Works such as his hit single Easy Easy sing of working-class struggles and reveal a bruised teen spirit: "With your dead-end job/ That's been eating away your life/You feel a little inside/The trouble and strife/And now you spend your evenings/ Searching for another life."

In contrast to such lyrical eloquence, his answer to the question of whether his new-found success as a musician means he has achieved his aspirations is a lot simpler: "Kinda, yeah."

He says he has been producing music for the past three years, previously performing under different monikers, including Zoo Kid, DJ JD Sports and Edgar The Beatmaker, before he finally settled with the name King Krule.

The name is inspired by a song by the late Elvis Presley, King Creole.

Marshall says: "I like the aesthetic of letters and the shape of letters, and I especially like R-U-L-E, so that's how I picked the name."

At times, he can sound awfully like his age.
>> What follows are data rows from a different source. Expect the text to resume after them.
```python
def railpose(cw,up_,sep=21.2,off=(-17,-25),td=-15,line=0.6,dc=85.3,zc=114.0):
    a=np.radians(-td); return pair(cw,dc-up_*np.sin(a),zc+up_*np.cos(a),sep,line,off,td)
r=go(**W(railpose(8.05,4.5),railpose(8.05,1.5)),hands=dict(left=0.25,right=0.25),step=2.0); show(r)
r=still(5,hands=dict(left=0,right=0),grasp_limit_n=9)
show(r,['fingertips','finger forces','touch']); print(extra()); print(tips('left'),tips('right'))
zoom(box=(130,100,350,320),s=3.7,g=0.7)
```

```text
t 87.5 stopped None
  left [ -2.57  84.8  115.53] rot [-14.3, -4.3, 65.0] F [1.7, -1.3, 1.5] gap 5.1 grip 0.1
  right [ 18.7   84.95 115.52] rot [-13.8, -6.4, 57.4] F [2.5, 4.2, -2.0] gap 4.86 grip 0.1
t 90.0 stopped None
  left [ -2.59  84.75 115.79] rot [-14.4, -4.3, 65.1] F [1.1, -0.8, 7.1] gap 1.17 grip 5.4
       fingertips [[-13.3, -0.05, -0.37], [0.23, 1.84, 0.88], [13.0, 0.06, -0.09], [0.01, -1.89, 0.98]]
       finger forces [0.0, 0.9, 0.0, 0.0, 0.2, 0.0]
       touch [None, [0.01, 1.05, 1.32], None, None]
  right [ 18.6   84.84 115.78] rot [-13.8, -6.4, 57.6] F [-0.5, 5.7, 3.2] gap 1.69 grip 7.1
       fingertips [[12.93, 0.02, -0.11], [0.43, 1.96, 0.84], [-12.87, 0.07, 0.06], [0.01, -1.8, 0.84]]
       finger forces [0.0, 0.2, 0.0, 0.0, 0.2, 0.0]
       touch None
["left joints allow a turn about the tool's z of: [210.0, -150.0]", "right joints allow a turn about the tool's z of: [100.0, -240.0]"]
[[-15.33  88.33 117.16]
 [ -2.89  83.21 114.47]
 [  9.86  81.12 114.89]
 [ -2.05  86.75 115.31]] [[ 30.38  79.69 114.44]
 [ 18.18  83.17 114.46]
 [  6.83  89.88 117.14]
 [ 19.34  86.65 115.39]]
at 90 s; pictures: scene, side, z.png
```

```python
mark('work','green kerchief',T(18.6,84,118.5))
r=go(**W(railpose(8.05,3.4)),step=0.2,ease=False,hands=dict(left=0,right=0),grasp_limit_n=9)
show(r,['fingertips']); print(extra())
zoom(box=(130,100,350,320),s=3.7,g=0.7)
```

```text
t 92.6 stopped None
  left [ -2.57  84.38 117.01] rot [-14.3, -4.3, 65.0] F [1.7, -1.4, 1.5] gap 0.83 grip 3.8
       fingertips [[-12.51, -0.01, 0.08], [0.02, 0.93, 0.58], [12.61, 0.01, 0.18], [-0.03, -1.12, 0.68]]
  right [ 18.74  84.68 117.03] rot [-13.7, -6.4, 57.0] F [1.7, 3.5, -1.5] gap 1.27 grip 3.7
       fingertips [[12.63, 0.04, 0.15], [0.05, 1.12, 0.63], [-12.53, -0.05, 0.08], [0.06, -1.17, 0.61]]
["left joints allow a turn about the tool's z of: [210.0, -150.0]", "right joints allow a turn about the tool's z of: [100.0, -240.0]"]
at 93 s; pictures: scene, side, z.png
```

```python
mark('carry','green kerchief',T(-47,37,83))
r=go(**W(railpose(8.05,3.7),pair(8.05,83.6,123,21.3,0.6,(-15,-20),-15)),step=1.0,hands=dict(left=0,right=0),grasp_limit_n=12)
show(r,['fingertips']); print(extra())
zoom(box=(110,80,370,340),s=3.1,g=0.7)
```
He jokes that his introduction to music was when he was three years old, when "all the boys came over to me and strapped the drums to my head and started hitting on me".

His first show in front of a crowd was just over a year ago in a small pub, which he says turned out "really good".

"I never had a feeling like that, being nervous and having pure adrenaline, it was pure, pure esctasy for that fact that I could sing about these fools in front of me in a pub," he says, adolescent angst showing through.

His music is one that is difficult to define, sauntering through jazz, post-punk, dub-step and hip-hop.

Of his use of jazz samples in his tunes, he says: "I love improvisational jazz and I listen to quite a lot of it. So I sample jazz because it's kind of like a moment in time when I feel like they could have made more out of that one simple note."

Lyrics are important to him, he adds, revealing that he travels with a little book in which he scribbles his thoughts whenever he can.

"There is a poem and there is a text, as there is an emotion in the songs. I talk about emotions a lot and eternal feelings. What I want to convey is a satisfaction within myself, that I've actually written something that expresses something of myself."